What Are The Advantages & Disadvantages Of Reinforcement Learning?


  • Learning without explicit instructions: Unlike supervised learning, which requires labelled data, reinforcement learning agents can learn autonomously by interacting with their environment and receiving feedback. This is especially useful when labelling data is expensive or impractical.
  • Mastering Complex Tasks: Reinforcement learning agents excel at learning complex tasks with many steps and variables, such as playing games, controlling robots, and navigating challenging environments. They can adapt to situations they haven’t encountered before and make decisions based on their current understanding.
  • Adaptability & Robustness: Reinforcement learning agents can learn and adapt in dynamic environments where data and goals may change. This makes them more flexible and robust than traditional algorithms that rely on static data.
  • Continuous Learning: Reinforcement learning agents can continuously learn and improve even after initial training. They can use new experiences to refine their policies and adjust to changing situations.


  • Sample Complexity: Learning through trial-and-error can be slow and requires a large amount of data, especially in complex environments. This can be a challenge for real-world applications with limited data or computational resources.
  • Black Box Nature: Understanding how its agents learn and make decisions can be difficult, as their internal policies and value functions may be complex. This can raise concerns about explainability and control.
  • Safety concerns: In tasks with real-world consequences, ensuring the safety of reinforcement learning agents and their actions is crucial. This requires careful design, testing, and mitigation strategies to prevent accidents or harmful outcomes.
  • Reward Function Engineering: The reward function, which defines what the agent considers ‘good’ and ‘bad’, is critical for successful learning. Designing the right reward function can be complex and may require significant domain expertise.
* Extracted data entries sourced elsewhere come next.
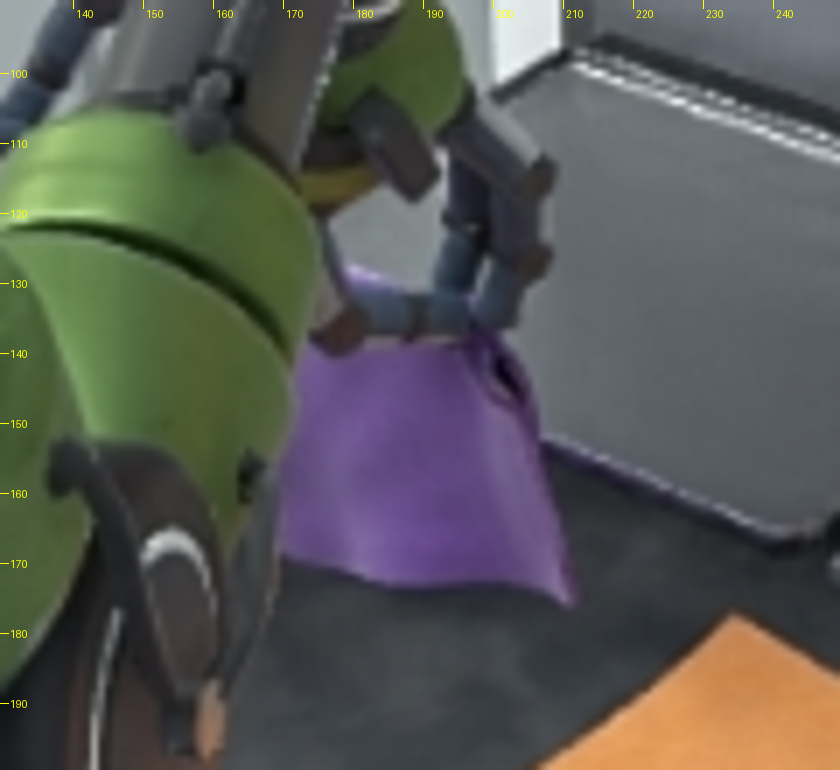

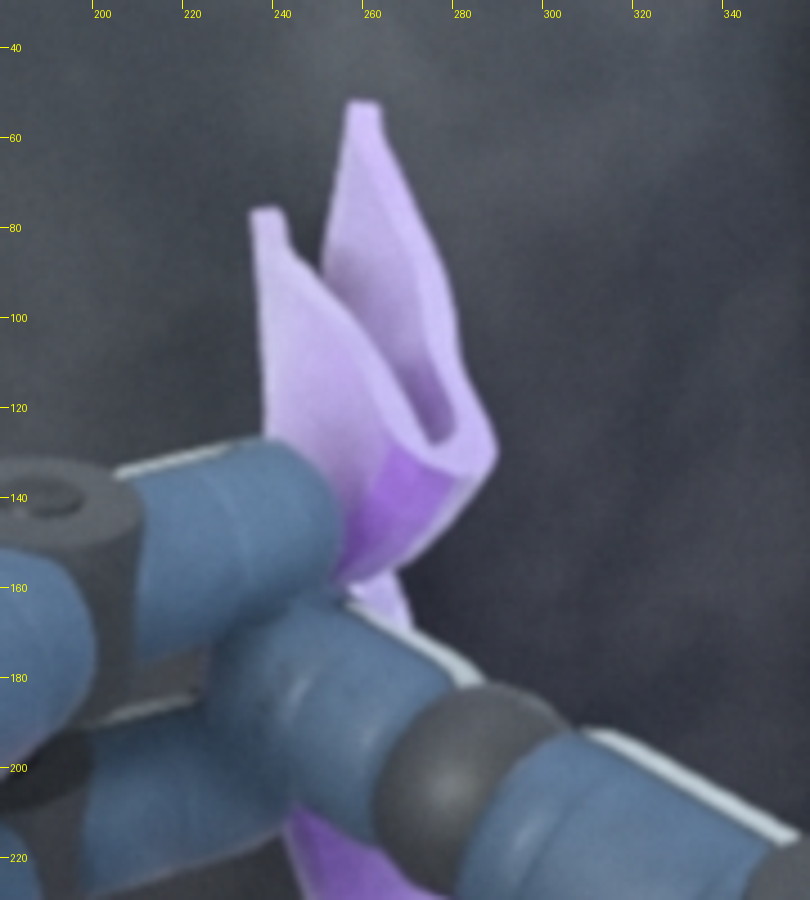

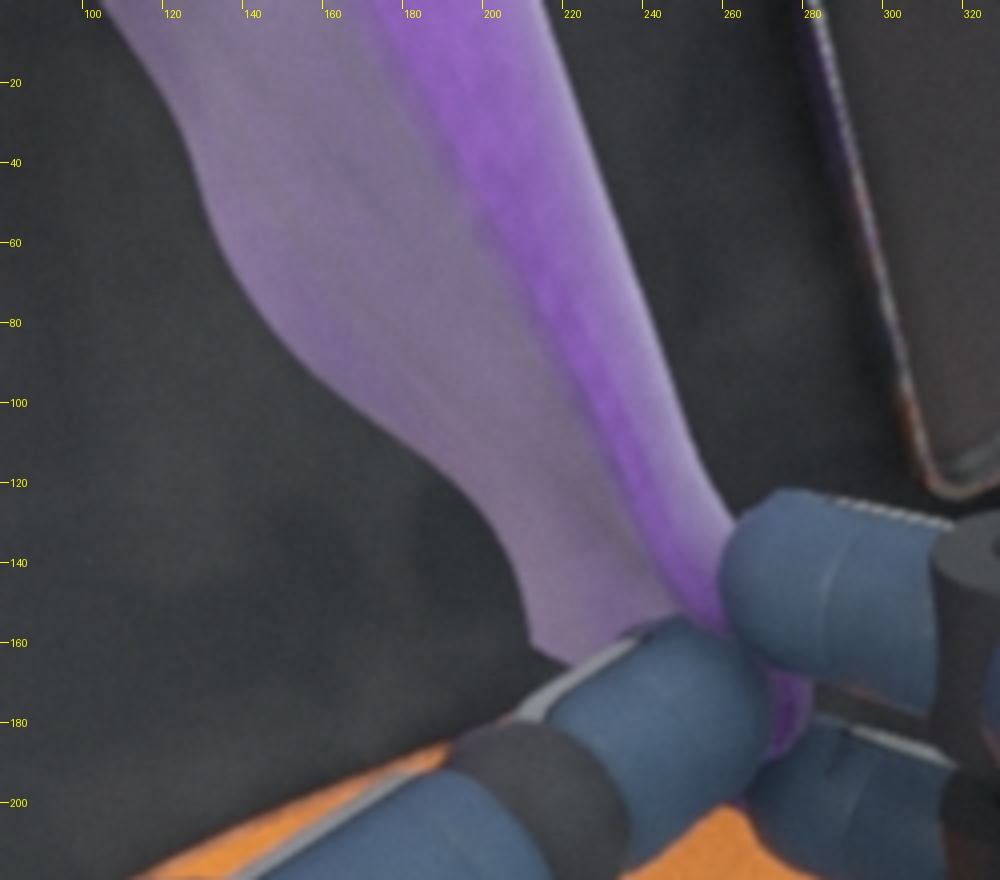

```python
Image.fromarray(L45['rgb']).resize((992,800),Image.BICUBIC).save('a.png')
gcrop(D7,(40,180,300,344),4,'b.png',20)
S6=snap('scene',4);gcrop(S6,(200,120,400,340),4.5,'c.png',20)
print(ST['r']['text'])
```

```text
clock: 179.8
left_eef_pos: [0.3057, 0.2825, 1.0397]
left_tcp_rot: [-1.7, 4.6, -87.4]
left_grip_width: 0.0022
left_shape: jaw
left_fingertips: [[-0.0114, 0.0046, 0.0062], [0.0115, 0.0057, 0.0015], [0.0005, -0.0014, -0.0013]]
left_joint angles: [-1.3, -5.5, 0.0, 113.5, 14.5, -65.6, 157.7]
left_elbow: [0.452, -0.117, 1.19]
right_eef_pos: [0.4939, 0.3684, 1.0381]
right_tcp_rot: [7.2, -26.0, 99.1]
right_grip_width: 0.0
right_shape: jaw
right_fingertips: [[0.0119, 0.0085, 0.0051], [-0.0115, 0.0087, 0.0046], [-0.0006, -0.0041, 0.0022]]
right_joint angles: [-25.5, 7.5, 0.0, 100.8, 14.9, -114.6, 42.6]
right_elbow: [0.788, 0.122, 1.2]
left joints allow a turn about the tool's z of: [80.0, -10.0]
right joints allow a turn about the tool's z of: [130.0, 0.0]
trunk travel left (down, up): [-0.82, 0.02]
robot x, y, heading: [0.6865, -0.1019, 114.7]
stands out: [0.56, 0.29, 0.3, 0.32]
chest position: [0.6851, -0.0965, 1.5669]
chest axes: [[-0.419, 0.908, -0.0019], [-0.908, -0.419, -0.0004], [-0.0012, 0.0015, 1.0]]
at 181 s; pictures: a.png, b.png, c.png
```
What Are Some Examples Of Reinforcement Learning?

While it is being used across various domains within machine learning and its adjacent fields, here are some of the more fascinating examples of reinforcement learning in action:

  • AlphaGo: This AI program famously defeated the world champion Go player, Lee Sedol, by learning through self-play and trial-and-error.
  • OpenAI Five: This team of AI agents learned to play Dota 2 at a superhuman level by competing against itself millions of times.
  • Boston Dynamics Spot: This agile robot can navigate challenging terrain and perform tasks like opening doors and climbing stairs, thanks to advanced reinforcement learning algorithms.